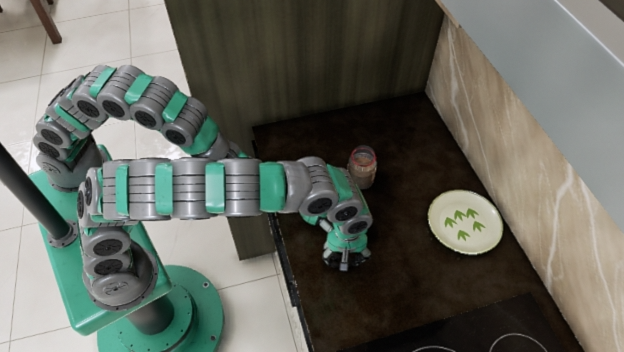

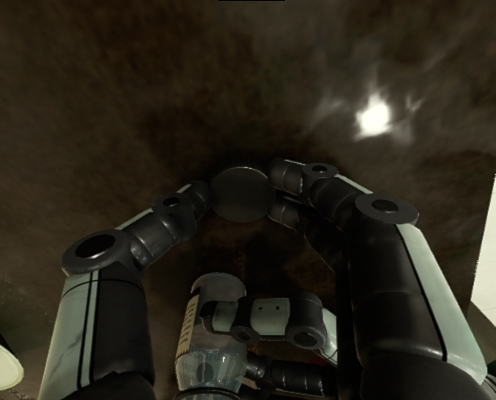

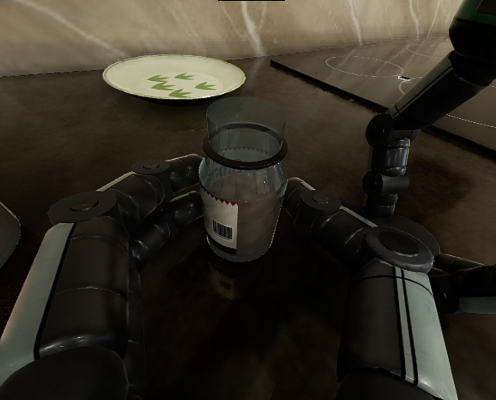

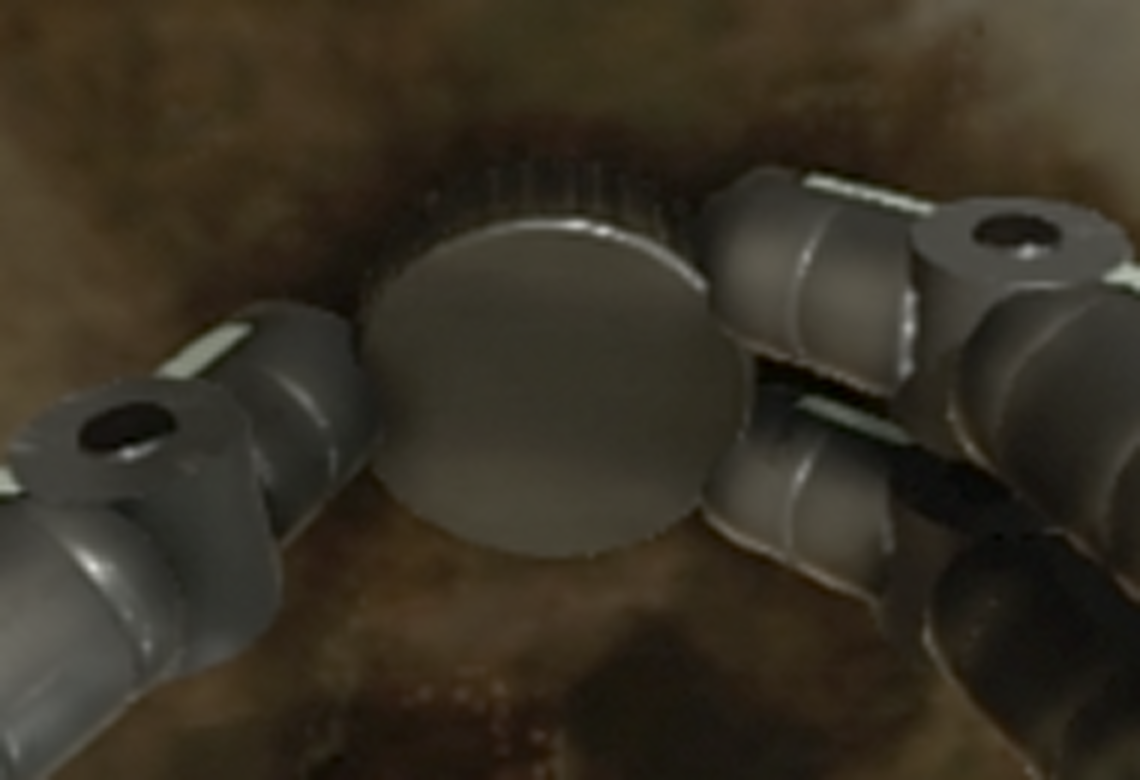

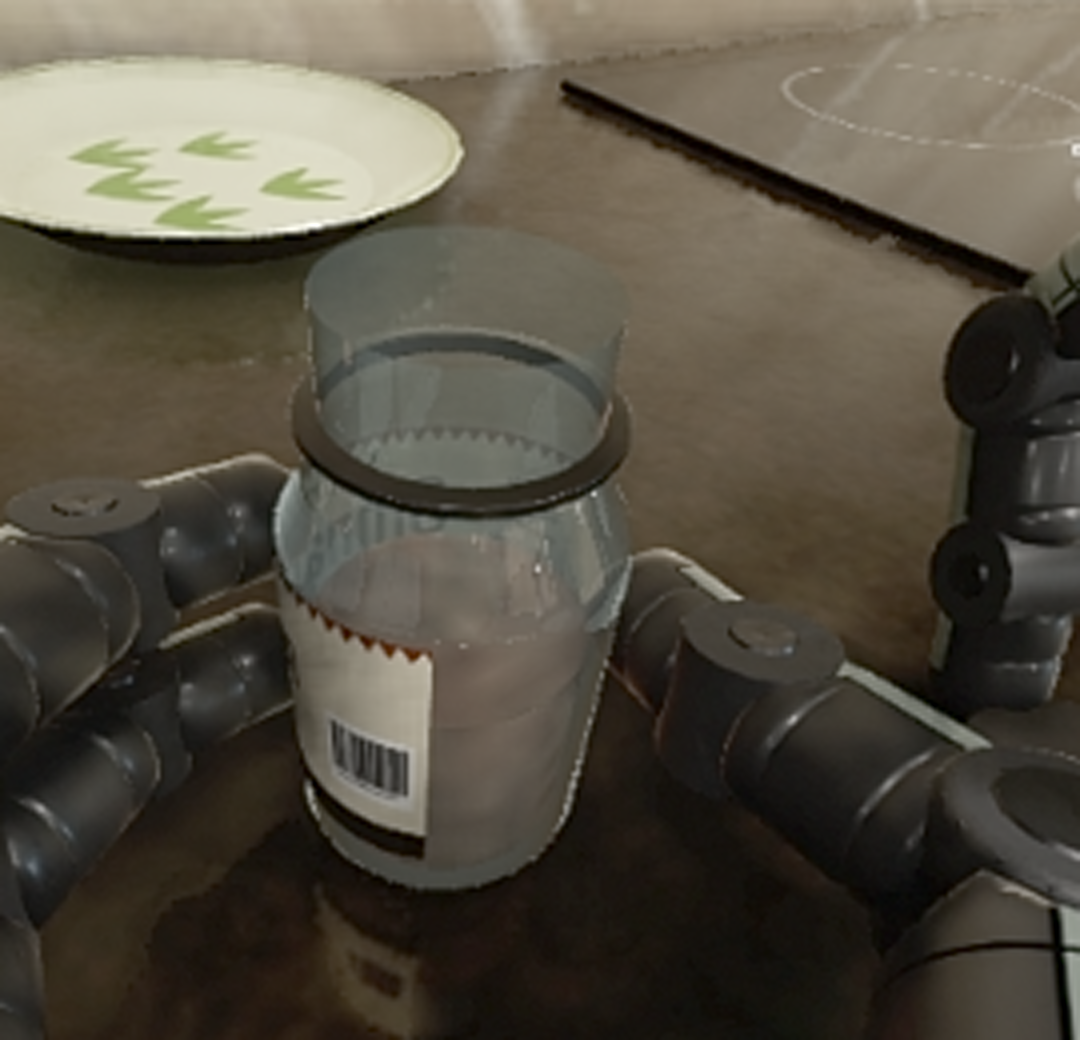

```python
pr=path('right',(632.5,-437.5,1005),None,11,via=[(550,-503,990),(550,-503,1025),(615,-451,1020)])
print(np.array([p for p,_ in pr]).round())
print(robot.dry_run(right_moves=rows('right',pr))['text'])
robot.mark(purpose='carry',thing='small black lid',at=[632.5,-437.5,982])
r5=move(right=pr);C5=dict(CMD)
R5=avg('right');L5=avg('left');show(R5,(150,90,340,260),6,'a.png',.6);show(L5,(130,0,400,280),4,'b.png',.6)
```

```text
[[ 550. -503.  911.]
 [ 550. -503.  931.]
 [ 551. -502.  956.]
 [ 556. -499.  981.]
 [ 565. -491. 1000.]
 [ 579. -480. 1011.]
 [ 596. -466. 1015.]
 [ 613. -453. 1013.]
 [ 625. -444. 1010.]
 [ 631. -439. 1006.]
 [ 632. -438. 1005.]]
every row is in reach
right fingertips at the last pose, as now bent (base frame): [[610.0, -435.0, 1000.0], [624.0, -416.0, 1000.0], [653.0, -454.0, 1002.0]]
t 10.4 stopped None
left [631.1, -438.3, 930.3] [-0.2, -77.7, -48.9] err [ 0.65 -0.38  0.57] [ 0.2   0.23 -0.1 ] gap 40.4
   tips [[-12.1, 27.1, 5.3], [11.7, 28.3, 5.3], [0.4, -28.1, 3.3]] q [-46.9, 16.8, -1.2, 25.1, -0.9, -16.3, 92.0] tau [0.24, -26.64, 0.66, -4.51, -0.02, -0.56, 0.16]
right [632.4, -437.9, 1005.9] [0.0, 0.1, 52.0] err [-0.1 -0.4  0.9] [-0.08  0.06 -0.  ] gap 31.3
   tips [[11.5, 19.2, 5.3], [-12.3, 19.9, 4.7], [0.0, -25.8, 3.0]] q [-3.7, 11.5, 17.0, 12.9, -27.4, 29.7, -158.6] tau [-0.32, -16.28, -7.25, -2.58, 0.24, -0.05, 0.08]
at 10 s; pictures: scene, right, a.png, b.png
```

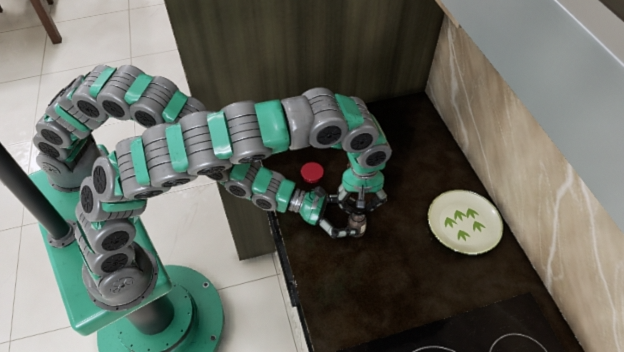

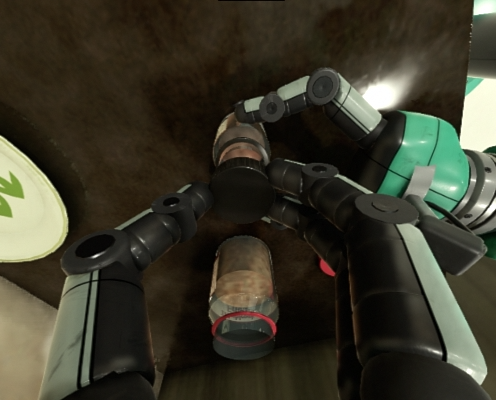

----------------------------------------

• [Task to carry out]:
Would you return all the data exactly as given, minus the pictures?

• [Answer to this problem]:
```python
pr=path('right',(632.5,-437.5,1005),None,11,via=[(550,-503,990),(550,-503,1025),(615,-451,1020)])
print(np.array([p for p,_ in pr]).round())
print(robot.dry_run(right_moves=rows('right',pr))['text'])
robot.mark(purpose='carry',thing='small black lid',at=[632.5,-437.5,982])
r5=move(right=pr);C5=dict(CMD)
R5=avg('right');L5=avg('left');show(R5,(150,90,340,260),6,'a.png',.6);show(L5,(130,0,400,280),4,'b.png',.6)
```

```text
[[ 550. -503.  911.]
 [ 550. -503.  931.]
 [ 551. -502.  956.]
 [ 556. -499.  981.]
 [ 565. -491. 1000.]
 [ 579. -480. 1011.]
 [ 596. -466. 1015.]
 [ 613. -453. 1013.]
 [ 625. -444. 1010.]
 [ 631. -439. 1006.]
 [ 632. -438. 1005.]]
every row is in reach
right fingertips at the last pose, as now bent (base frame): [[610.0, -435.0, 1000.0], [624.0, -416.0, 1000.0], [653.0, -454.0, 1002.0]]
t 10.4 stopped None
left [631.1, -438.3, 930.3] [-0.2, -77.7, -48.9] err [ 0.65 -0.38  0.57] [ 0.2   0.23 -0.1 ] gap 40.4
   tips [[-12.1, 27.1, 5.3], [11.7, 28.3, 5.3], [0.4, -28.1, 3.3]] q [-46.9, 16.8, -1.2, 25.1, -0.9, -16.3, 92.0] tau [0.24, -26.64, 0.66, -4.51, -0.02, -0.56, 0.16]
right [632.4, -437.9, 1005.9] [0.0, 0.1, 52.0] err [-0.1 -0.4  0.9] [-0.08  0.06 -0.  ] gap 31.3
   tips [[11.5, 19.2, 5.3], [-12.3, 19.9, 4.7], [0.0, -25.8, 3.0]] q [-3.7, 11.5, 17.0, 12.9, -27.4, 29.7, -158.6] tau [-0.32, -16.28, -7.25, -2.58, 0.24, -0.05, 0.08]
at 10 s; pictures: scene, right, a.png, b.png
```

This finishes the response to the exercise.